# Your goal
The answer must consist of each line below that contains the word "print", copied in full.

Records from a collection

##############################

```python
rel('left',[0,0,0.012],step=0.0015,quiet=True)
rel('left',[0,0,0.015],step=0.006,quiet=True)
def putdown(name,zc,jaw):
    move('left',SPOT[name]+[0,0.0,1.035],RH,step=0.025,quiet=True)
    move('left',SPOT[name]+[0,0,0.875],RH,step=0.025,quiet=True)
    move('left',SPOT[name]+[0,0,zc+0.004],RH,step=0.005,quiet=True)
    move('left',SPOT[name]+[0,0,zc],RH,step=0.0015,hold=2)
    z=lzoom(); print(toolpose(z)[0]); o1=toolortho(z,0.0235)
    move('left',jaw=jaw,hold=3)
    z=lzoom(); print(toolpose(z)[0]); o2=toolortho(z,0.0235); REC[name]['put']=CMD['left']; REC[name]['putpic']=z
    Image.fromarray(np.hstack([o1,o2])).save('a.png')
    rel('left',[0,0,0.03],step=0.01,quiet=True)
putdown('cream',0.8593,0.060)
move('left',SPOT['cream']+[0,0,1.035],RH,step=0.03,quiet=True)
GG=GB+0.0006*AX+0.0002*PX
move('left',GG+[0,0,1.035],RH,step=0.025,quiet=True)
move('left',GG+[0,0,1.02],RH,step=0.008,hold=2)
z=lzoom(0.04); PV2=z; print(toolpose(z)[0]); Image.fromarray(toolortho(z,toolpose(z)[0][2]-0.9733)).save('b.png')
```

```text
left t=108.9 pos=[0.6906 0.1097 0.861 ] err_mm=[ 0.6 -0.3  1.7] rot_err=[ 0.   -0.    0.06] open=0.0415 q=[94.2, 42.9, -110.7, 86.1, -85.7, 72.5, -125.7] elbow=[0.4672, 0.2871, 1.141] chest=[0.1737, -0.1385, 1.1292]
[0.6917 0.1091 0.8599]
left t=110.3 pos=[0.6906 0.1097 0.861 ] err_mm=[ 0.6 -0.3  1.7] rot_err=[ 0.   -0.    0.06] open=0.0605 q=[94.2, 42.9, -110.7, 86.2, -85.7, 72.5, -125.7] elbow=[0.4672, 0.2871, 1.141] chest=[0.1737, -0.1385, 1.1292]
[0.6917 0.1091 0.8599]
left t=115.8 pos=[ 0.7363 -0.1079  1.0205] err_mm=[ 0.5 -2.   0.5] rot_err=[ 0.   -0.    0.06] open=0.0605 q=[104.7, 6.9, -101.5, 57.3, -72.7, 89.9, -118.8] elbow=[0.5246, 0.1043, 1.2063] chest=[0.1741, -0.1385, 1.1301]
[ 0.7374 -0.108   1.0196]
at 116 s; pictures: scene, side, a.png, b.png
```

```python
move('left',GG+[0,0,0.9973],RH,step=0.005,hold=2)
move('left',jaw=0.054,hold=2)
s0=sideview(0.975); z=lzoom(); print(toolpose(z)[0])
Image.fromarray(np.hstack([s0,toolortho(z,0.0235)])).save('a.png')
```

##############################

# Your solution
    z=lzoom(); print(toolpose(z)[0]); o1=toolortho(z,0.0235)
    z=lzoom(); print(toolpose(z)[0]); o2=toolortho(z,0.0235); REC[name]['put']=CMD['left']; REC[name]['putpic']=z
z=lzoom(0.04); PV2=z; print(toolpose(z)[0]); Image.fromarray(toolortho(z,toolpose(z)[0][2]-0.9733)).save('b.png')
s0=sideview(0.975); z=lzoom(); print(toolpose(z)[0])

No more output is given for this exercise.